皮膚の特性が環境影響によって変化するかどうかを都市単位で比較した研究は多数存在する。しかし、都市間での皮膚特性の比較には、さまざまな環境要因を考慮しなければならない。
本研究では、高度に着目し、同民族、同性(インドネシア人女性)において、異なる高度が皮膚の特徴にどの程度影響を与えるかを検討した。Myeongryeol Lee氏らによる Journal of Cosmetic Dermatology誌オンライン版2016年9月11日号の報告。

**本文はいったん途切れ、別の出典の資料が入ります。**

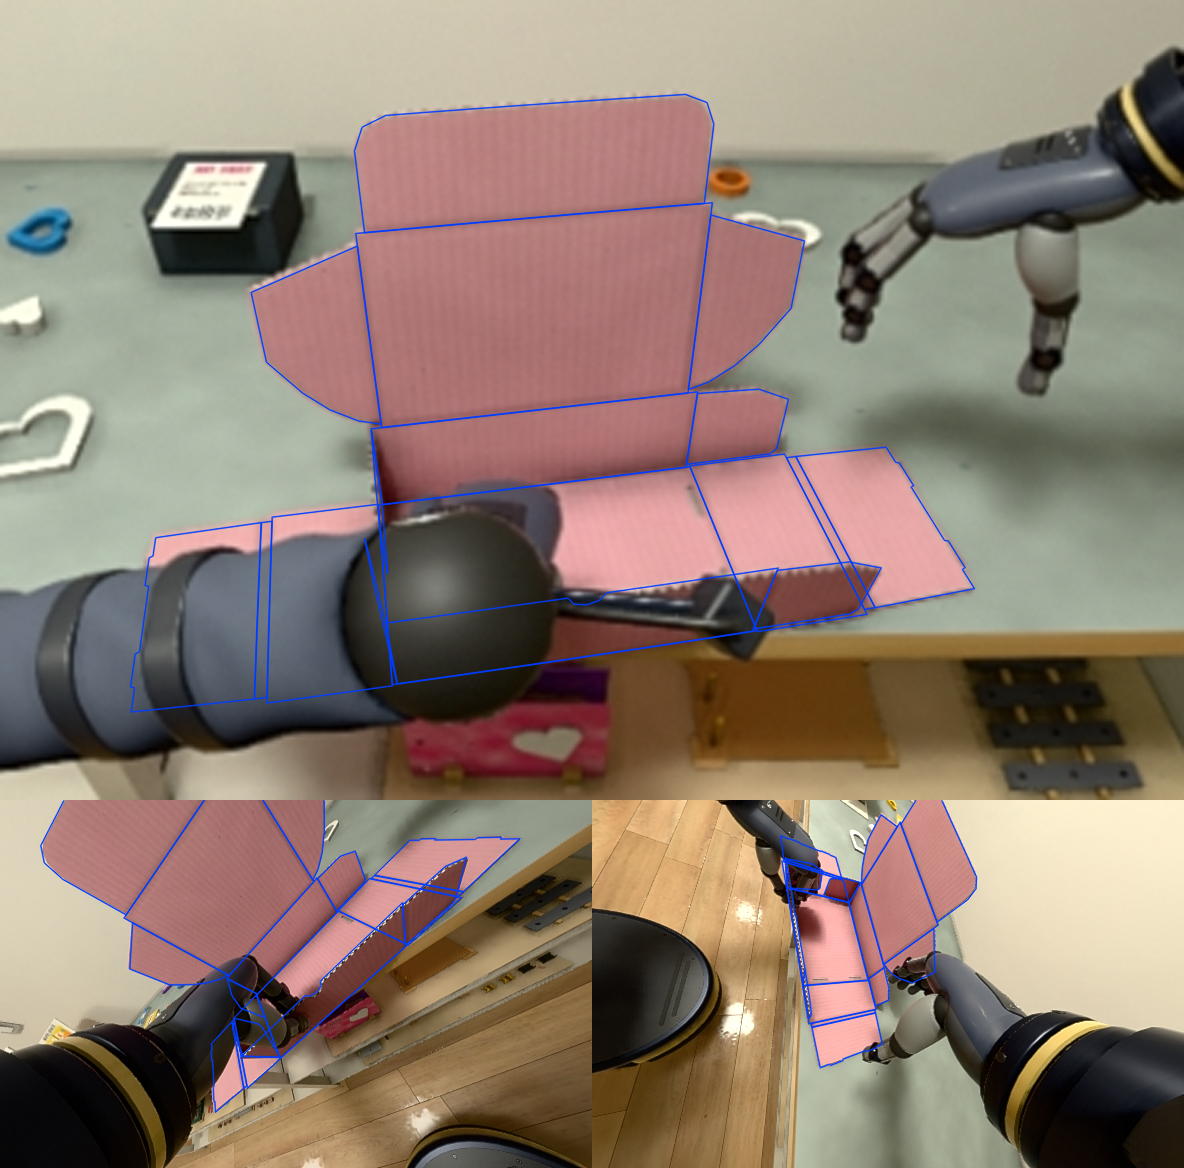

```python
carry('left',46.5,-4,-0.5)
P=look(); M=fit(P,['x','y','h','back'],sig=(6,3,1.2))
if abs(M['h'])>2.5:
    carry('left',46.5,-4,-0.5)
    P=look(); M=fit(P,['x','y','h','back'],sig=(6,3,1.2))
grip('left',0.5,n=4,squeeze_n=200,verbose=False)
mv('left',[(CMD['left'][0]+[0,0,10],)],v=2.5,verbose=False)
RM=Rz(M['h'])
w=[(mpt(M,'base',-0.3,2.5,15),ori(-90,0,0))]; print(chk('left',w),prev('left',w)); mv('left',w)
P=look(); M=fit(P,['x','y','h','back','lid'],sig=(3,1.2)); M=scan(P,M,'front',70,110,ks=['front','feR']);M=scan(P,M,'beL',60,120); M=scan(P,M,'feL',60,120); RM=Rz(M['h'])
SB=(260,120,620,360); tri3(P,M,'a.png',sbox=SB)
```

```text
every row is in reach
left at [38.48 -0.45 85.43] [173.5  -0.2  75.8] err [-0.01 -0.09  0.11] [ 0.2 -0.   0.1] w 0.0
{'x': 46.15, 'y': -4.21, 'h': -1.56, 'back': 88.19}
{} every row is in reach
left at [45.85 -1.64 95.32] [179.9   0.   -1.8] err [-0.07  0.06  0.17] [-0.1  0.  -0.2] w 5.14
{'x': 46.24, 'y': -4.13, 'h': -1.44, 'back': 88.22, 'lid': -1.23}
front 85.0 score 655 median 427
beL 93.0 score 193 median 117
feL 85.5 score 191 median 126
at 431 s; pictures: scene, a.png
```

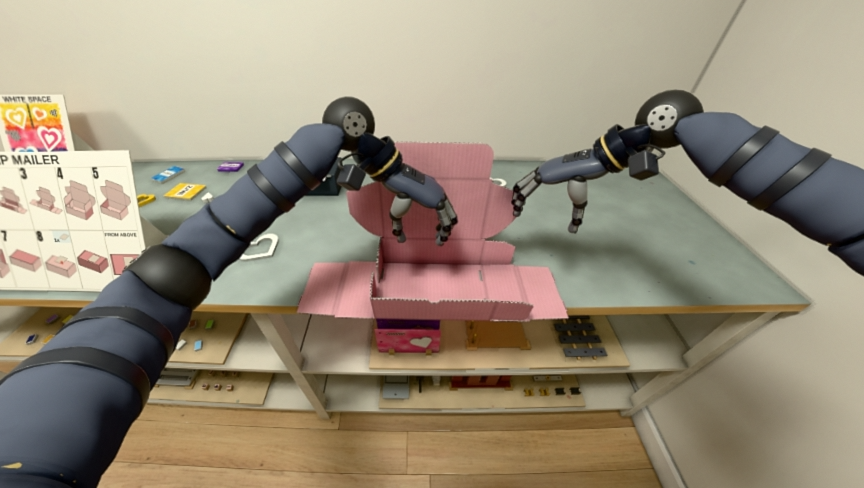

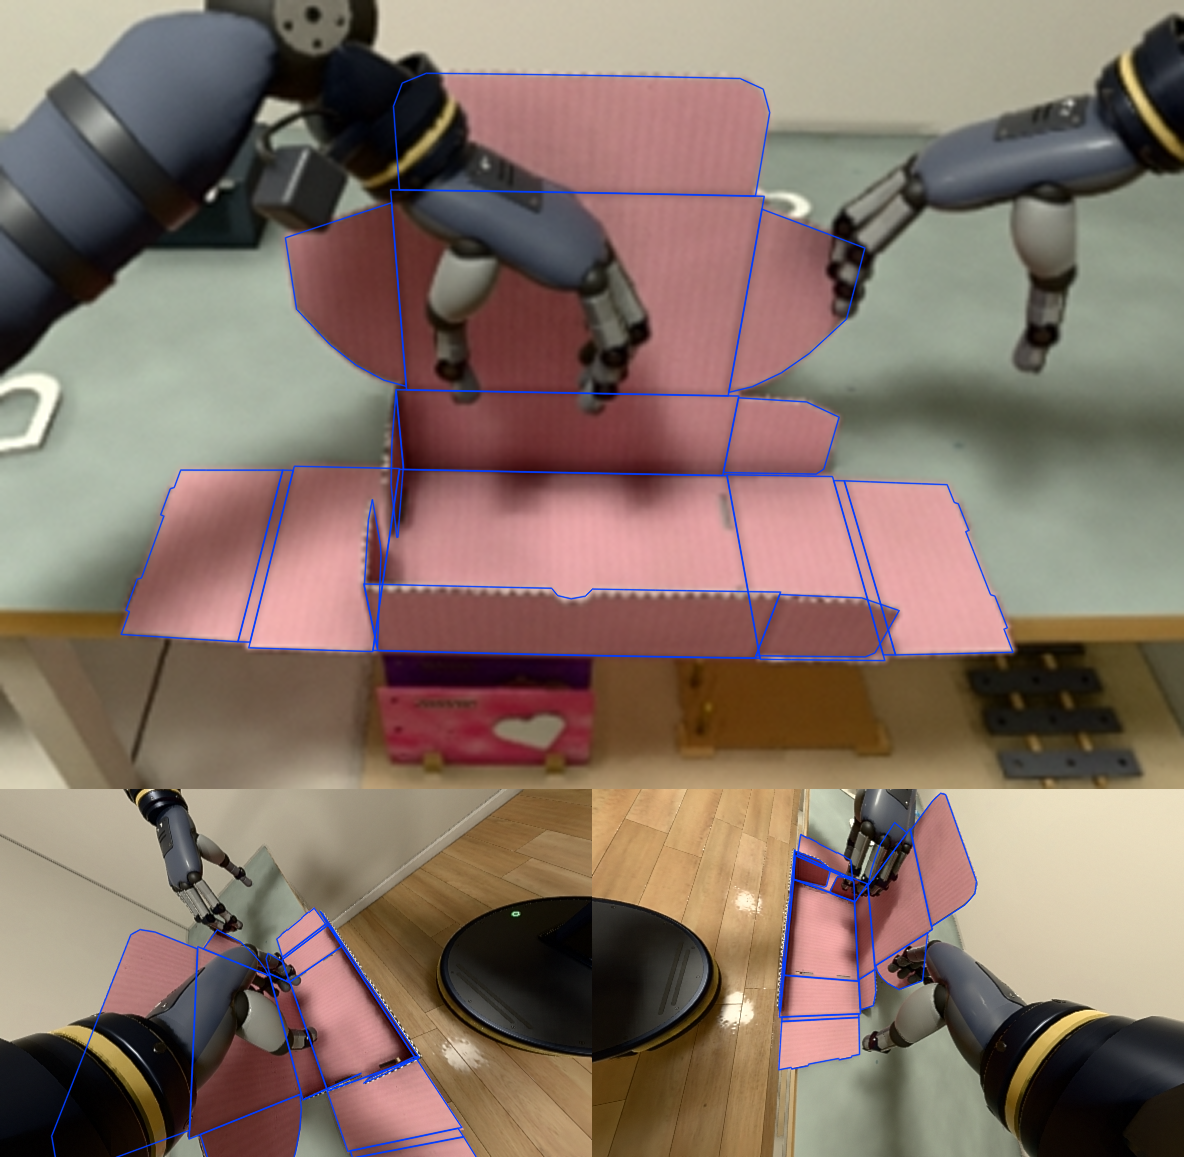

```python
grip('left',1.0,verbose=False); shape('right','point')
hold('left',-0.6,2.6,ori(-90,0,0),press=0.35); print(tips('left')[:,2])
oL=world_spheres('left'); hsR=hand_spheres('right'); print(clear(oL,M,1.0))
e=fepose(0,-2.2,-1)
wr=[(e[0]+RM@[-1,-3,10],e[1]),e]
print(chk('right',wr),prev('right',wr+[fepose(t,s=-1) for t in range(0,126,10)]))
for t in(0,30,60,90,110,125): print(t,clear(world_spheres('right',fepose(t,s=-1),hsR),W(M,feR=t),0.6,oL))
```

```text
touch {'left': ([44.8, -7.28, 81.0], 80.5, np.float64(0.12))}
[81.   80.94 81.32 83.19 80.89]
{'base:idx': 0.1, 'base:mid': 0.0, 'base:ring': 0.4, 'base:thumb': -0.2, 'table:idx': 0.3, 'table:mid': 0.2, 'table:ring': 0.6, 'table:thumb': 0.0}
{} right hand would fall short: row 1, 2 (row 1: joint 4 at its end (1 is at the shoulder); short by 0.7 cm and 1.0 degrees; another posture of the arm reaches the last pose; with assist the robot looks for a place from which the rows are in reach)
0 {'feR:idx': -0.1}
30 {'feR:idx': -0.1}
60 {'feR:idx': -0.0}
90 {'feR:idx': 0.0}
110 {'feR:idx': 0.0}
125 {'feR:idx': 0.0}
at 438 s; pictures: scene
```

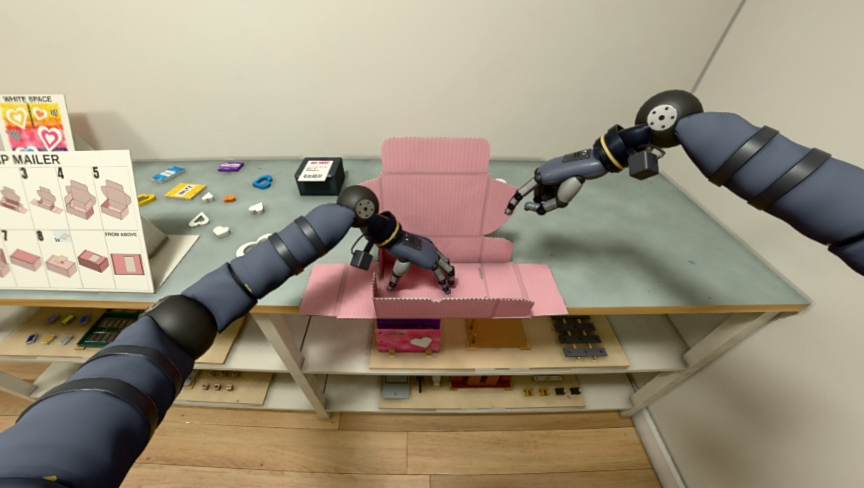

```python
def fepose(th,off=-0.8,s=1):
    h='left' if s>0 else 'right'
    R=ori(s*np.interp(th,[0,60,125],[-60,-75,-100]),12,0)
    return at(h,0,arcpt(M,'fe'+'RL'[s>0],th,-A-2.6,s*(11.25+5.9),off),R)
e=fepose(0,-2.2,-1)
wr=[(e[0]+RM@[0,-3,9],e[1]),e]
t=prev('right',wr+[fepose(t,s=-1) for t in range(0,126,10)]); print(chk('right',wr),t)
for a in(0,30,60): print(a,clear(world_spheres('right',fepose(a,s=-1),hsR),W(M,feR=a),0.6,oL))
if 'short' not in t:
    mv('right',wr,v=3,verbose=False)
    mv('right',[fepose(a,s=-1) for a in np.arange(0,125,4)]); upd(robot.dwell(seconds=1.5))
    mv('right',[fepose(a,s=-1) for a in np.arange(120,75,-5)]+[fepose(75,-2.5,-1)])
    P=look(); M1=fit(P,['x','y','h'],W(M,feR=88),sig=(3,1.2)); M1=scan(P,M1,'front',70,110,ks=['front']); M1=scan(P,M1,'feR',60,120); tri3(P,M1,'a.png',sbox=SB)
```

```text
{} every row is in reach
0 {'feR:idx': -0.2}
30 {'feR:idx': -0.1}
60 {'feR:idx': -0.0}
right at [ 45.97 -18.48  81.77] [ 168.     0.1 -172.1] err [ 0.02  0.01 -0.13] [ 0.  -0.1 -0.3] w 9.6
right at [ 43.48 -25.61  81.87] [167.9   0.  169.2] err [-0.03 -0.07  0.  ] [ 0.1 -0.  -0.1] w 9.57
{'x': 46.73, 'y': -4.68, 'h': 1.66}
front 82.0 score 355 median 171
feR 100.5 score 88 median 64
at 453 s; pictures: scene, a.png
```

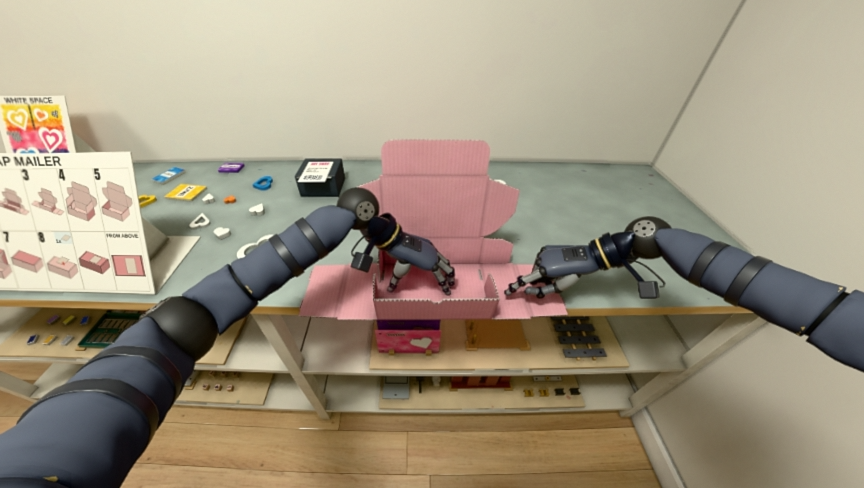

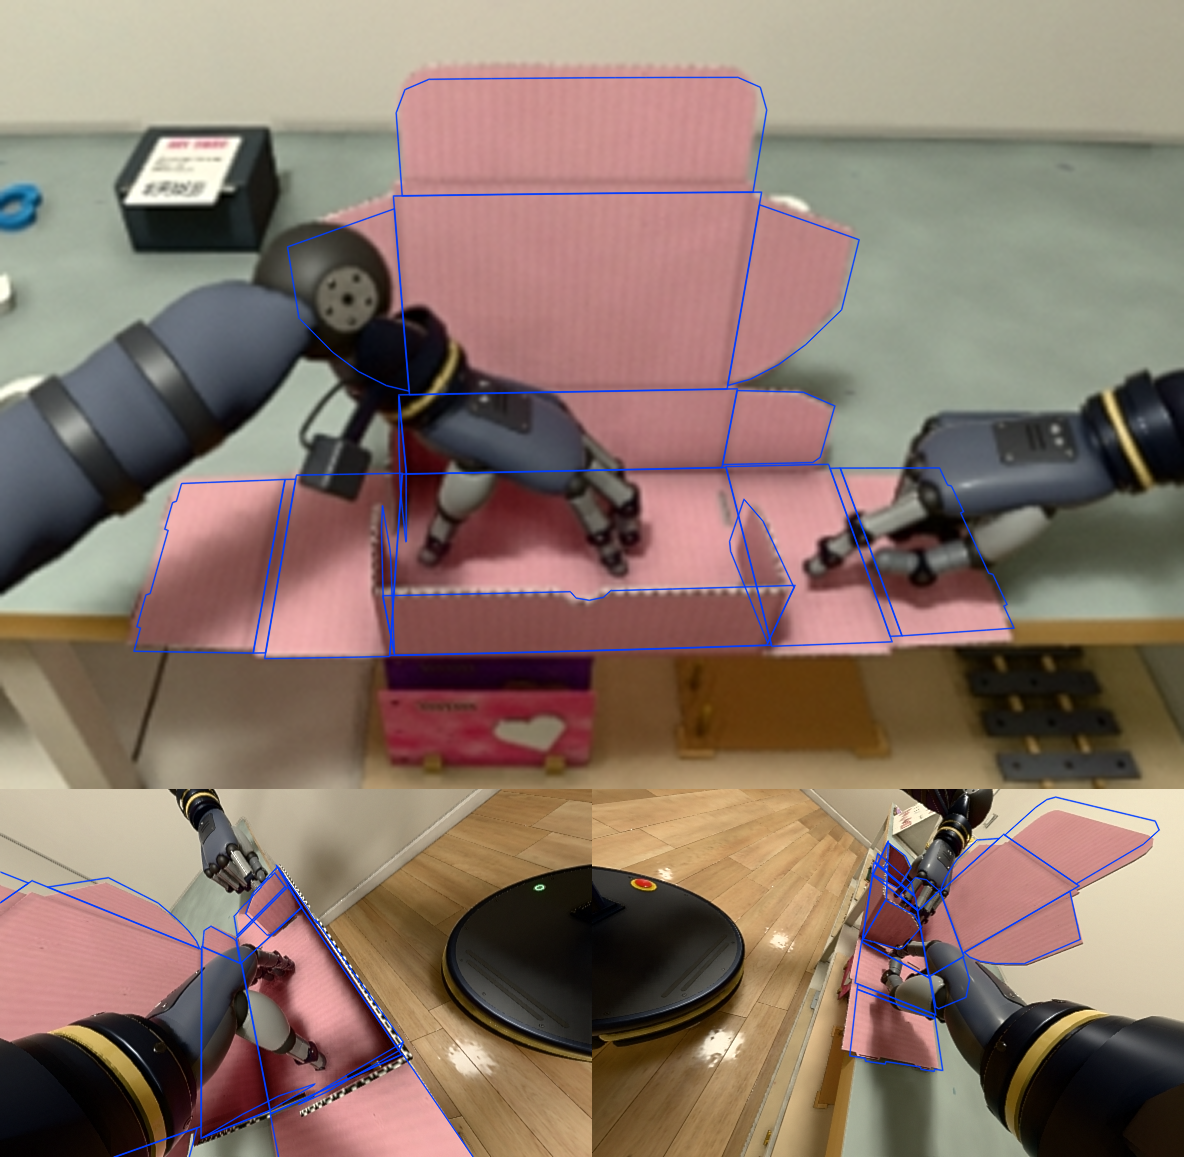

本研究では、以前の研究で得られたデータを用い、再分析を行った。データの対象は、20~34歳の健康なインドネシア人(スンダ族)女性で、ジャカルタ(低地)在住者49例、およびバンドン(高地)在住者87例の合計136例。データには公表データである皮膚の水和、皮脂レベル、pH、弾力性、経表皮水分喪失量、また、未発表データである皮膚色L*(明度)、a*(色方向でa*は赤、-a*は緑を示す)、b*(色方向でb*は黄色、-b*は青を示す)が含まれた。
皮膚パラメータの測定には、角質水分測定:コルネオメーター(Courage+Khazaka社)、皮脂分泌量測定:セブメーター(同)、皮膚粘弾性測定:pHメーター、キュートメーター(同)、水分蒸散測定:バポメーター(Delfin社)、分光光度測定:分光光度計(ミノルタ社)がそれぞれ用いられた。
主な結果は以下のとおり。
・低地(ジャカルタ)在住女性のほうが、高地(バンドン)在住女性より、額の皮脂量が多く、赤み(a*)が多かった。
・対照的に、バンドン在住女性のほうが皮膚のpH値が高く、皮膚色も明るく、額の肌の弾力性も高かった。
皮膚の特性は、高度の違いに影響を受けることが示唆された。これは、高度の違いによって、気温、湿度、紫外線などの環境要因も異なるからである。今後、皮膚の特性に影響を与える要因をさらに調査する必要がある。